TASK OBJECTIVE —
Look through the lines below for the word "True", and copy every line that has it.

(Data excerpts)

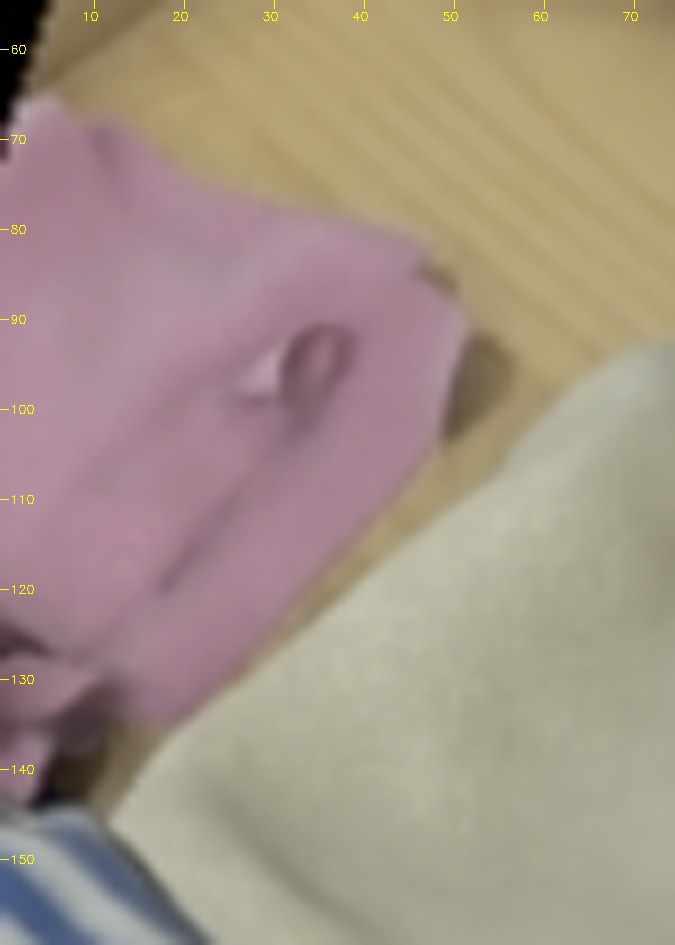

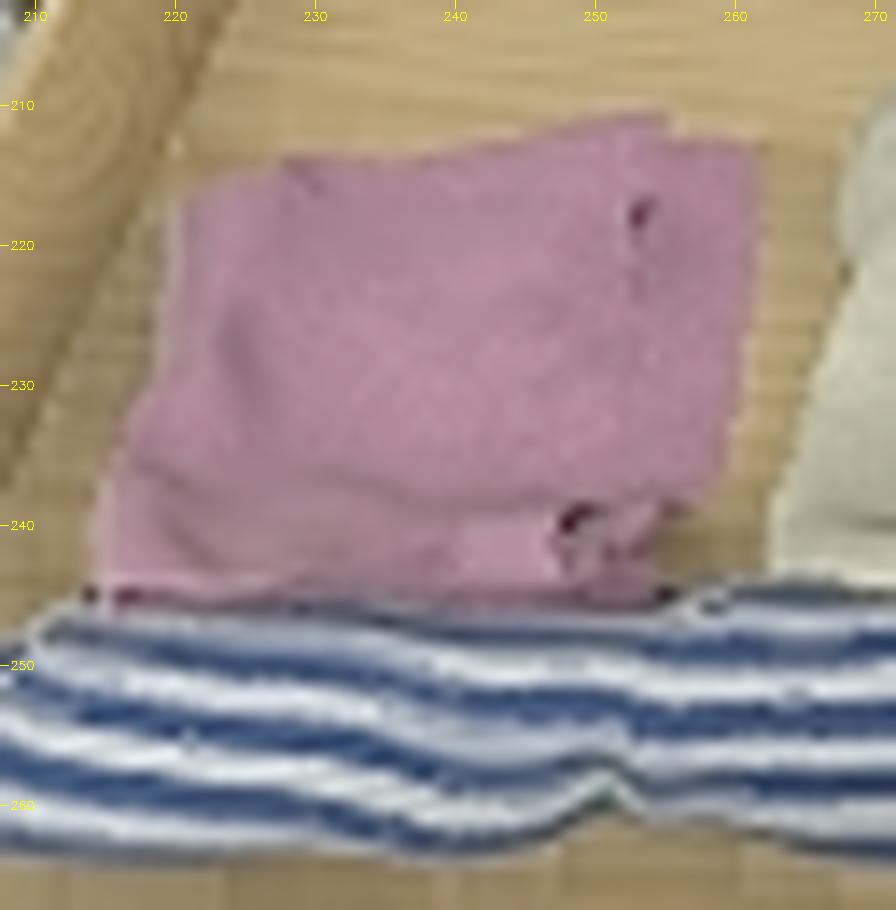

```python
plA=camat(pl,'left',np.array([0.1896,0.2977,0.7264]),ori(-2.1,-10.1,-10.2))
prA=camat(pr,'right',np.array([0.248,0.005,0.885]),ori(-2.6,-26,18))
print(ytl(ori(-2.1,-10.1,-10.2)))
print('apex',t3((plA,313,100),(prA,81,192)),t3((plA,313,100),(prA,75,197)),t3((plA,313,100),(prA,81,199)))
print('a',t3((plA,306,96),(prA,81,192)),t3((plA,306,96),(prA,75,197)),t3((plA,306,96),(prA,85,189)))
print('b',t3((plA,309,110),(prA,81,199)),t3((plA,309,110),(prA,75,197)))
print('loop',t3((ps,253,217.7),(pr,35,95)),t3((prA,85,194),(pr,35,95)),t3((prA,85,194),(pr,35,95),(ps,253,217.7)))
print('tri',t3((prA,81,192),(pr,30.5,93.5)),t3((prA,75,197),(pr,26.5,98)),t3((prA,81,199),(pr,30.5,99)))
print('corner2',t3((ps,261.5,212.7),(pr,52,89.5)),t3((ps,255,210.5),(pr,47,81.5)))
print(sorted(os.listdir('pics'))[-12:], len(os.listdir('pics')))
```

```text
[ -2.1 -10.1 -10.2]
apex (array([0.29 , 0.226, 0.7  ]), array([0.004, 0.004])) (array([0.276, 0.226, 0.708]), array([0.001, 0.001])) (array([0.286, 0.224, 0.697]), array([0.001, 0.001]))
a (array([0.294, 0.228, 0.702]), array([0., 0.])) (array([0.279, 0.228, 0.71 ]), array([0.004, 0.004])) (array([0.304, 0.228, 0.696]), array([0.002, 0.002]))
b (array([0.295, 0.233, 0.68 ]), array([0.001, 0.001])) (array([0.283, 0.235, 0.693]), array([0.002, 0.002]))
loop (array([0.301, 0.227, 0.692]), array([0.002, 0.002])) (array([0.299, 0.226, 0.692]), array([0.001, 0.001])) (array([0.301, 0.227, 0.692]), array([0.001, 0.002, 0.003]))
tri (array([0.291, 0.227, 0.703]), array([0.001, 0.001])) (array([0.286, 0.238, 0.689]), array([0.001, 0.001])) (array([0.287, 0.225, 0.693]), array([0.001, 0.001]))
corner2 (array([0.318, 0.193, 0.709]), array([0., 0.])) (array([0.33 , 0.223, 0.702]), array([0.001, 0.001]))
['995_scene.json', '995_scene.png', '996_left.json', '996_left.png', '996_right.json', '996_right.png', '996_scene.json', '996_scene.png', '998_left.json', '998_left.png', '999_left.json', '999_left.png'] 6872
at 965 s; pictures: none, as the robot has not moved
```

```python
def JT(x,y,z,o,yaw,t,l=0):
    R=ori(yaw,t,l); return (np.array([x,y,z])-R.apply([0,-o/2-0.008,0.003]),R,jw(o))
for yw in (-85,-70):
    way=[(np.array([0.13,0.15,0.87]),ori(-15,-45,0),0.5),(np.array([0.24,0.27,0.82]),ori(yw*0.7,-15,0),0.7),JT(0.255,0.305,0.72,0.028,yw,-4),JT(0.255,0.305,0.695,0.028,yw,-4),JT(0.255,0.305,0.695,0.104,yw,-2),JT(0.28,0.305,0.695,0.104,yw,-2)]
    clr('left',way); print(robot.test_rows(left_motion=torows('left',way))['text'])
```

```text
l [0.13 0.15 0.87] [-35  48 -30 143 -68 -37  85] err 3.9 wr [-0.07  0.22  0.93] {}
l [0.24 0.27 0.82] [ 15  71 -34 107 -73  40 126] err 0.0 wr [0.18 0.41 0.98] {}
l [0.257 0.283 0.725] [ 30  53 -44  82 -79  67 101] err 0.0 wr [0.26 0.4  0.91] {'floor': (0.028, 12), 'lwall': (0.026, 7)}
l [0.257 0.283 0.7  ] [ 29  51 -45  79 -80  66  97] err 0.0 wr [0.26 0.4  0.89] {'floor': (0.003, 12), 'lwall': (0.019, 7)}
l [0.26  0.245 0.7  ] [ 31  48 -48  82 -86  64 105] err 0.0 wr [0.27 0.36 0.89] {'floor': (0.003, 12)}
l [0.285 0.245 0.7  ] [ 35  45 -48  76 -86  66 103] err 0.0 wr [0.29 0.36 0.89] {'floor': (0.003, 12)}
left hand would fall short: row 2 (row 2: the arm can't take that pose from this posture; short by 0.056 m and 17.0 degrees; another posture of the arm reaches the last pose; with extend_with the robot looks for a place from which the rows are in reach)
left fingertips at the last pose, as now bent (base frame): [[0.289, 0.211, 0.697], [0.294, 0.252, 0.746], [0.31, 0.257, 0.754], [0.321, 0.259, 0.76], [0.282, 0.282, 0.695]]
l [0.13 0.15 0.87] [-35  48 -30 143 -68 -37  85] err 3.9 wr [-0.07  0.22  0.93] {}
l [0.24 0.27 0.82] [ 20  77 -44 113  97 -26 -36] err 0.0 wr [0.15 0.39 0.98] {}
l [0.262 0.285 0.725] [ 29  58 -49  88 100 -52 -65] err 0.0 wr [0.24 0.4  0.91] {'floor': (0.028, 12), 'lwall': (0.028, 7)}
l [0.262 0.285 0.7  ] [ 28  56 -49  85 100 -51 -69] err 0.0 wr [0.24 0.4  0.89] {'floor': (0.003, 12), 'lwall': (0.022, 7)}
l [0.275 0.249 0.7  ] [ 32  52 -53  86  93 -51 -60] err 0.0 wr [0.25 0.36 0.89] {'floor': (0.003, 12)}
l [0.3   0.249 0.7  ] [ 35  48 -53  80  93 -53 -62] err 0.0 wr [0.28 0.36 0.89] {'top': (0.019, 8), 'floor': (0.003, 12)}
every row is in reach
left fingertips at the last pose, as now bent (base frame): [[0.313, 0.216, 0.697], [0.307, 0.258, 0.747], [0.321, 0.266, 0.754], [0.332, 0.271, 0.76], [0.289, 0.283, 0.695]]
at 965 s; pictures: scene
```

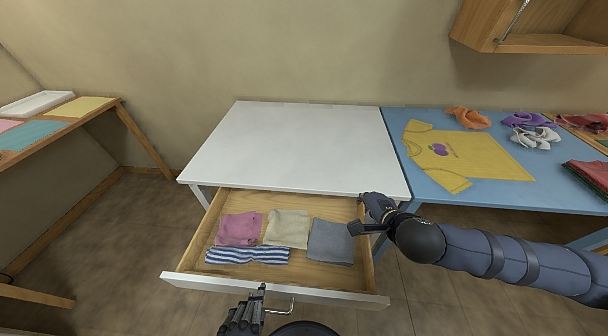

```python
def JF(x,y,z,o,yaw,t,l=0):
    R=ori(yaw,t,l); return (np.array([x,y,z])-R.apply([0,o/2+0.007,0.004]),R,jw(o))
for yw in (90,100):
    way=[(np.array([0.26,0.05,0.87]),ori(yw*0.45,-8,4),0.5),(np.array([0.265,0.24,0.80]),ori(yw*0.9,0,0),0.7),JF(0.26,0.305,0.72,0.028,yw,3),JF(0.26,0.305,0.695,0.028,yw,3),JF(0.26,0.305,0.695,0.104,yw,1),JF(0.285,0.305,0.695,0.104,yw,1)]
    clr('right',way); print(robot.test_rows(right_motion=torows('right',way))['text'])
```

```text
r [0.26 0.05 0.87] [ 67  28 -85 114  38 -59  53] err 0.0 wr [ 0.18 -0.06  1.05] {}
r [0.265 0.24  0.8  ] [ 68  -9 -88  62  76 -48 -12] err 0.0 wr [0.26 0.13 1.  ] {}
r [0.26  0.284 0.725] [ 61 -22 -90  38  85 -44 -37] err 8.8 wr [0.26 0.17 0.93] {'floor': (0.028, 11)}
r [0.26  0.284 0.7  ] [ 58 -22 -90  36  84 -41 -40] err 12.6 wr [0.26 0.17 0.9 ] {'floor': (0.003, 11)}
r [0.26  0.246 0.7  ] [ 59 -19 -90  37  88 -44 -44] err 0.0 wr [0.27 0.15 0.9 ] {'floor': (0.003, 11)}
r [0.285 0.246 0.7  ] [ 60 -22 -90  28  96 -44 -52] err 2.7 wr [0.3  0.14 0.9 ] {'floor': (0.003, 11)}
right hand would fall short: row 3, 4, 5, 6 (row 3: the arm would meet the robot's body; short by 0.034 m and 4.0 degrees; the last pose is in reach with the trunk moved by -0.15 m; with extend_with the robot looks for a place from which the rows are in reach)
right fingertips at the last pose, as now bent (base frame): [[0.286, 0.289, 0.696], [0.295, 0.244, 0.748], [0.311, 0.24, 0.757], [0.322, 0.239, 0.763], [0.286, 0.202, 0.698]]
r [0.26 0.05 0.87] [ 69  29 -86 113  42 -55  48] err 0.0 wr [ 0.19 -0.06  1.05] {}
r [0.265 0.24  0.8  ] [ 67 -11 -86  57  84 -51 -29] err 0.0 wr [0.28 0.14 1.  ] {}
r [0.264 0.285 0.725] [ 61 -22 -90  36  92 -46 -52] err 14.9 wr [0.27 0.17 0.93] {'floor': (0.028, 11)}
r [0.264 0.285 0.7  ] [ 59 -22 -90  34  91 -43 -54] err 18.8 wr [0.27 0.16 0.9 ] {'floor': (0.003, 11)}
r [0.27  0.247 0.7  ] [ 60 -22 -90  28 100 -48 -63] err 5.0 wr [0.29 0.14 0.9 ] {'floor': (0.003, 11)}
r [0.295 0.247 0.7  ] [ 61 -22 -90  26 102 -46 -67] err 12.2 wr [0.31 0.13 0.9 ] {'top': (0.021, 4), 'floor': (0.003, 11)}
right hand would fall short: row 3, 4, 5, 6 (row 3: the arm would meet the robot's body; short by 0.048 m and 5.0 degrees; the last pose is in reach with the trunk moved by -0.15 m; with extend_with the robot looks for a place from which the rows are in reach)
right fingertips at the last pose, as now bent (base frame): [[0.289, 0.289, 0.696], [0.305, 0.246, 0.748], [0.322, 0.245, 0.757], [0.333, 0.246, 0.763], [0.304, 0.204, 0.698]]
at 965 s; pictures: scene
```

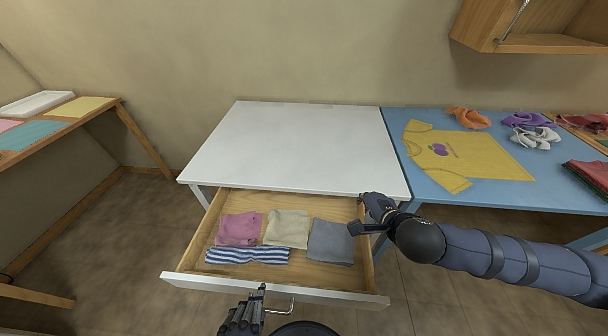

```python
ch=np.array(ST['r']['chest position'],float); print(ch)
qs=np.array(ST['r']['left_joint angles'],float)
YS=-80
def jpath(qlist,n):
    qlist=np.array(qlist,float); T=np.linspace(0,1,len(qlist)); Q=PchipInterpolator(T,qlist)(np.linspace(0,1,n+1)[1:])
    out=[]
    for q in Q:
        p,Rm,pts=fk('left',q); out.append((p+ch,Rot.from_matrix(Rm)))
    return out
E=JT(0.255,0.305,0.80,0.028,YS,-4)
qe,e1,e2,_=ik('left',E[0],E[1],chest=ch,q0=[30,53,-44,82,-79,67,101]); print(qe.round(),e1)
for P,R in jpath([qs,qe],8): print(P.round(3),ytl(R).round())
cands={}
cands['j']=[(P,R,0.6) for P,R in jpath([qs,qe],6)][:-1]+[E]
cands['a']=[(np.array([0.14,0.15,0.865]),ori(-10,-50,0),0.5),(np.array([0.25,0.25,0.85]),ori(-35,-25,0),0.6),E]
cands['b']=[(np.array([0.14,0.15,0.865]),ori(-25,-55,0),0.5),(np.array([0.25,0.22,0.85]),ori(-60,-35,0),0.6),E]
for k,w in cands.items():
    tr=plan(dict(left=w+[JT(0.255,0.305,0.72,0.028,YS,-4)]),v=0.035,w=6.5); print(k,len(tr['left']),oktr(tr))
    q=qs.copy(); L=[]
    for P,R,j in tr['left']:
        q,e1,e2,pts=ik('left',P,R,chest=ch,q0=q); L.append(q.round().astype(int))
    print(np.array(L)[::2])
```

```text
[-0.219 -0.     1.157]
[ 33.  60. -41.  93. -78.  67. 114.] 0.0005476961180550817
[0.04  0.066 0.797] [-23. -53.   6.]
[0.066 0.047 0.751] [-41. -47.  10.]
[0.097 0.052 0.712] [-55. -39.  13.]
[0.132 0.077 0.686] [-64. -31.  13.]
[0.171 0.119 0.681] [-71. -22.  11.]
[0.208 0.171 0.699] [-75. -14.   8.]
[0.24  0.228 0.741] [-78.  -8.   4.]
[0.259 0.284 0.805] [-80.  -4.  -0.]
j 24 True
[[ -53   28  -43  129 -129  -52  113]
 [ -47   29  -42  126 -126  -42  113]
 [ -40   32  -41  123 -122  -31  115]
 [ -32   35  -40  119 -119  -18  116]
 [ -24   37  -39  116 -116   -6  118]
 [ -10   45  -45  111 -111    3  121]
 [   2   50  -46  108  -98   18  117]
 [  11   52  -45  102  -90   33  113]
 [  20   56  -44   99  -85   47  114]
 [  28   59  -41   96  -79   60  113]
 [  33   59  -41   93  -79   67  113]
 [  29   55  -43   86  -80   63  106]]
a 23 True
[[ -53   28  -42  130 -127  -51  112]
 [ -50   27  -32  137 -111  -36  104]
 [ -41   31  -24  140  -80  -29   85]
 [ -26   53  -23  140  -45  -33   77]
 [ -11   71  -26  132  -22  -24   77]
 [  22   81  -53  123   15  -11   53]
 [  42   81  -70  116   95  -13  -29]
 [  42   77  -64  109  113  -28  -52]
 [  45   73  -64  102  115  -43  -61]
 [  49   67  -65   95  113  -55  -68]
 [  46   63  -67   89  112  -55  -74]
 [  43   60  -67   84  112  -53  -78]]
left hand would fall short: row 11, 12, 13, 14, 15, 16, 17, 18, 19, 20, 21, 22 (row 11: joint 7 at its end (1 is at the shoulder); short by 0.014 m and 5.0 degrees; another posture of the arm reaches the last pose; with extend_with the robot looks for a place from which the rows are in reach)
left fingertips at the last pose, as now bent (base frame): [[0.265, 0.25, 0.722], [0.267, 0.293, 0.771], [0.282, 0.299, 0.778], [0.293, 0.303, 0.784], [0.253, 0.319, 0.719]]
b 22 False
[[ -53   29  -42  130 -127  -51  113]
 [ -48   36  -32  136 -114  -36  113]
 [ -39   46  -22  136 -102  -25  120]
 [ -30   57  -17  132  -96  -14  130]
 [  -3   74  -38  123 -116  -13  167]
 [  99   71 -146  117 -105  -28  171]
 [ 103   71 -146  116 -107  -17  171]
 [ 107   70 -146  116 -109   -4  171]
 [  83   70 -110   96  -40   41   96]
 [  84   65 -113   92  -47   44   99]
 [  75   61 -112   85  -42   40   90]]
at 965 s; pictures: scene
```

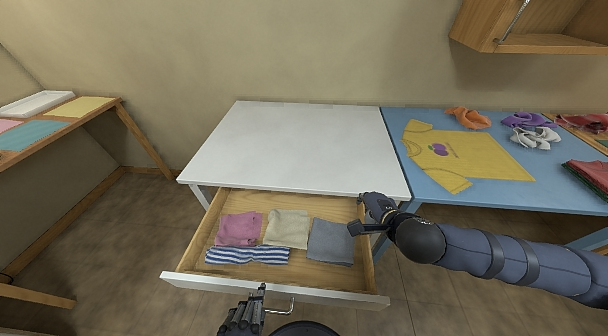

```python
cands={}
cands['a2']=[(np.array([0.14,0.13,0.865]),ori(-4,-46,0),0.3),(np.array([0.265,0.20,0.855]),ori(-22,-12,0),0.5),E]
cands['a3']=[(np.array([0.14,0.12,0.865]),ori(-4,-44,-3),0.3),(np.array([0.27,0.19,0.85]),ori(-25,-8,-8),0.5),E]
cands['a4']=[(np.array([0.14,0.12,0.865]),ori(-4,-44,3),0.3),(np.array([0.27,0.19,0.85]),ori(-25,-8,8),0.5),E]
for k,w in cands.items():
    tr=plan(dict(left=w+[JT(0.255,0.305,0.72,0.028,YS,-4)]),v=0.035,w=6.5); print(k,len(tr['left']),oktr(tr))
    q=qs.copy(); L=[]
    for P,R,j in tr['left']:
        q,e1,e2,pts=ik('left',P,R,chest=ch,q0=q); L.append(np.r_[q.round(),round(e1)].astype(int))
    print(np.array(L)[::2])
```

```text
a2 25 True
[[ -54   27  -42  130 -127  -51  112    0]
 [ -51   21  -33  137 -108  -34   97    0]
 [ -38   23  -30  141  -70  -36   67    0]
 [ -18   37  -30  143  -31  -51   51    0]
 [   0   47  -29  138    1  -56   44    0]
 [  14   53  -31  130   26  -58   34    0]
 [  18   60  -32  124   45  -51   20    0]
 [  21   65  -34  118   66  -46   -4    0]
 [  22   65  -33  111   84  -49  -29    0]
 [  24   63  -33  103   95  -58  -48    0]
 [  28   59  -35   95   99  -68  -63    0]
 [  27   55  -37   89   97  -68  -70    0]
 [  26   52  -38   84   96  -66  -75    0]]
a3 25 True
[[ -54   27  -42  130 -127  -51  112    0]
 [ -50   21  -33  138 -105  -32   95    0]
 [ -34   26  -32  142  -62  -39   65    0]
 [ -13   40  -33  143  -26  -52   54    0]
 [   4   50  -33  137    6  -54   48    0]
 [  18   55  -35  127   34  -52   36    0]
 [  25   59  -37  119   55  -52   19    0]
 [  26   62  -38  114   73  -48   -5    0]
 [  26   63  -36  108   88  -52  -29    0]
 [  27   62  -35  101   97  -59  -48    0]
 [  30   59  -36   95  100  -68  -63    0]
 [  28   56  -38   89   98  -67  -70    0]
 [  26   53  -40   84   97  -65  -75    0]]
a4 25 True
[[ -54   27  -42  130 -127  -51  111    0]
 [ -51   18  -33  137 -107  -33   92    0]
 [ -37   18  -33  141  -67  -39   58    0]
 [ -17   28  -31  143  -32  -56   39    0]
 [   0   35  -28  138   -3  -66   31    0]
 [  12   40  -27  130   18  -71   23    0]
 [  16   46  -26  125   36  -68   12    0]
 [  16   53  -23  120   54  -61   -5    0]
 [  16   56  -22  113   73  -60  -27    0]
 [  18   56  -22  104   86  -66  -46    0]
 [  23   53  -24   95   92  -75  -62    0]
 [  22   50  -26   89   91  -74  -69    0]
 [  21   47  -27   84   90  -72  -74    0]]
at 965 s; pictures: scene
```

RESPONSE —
j 24 True
a 23 True
a2 25 True
a3 25 True
a4 25 True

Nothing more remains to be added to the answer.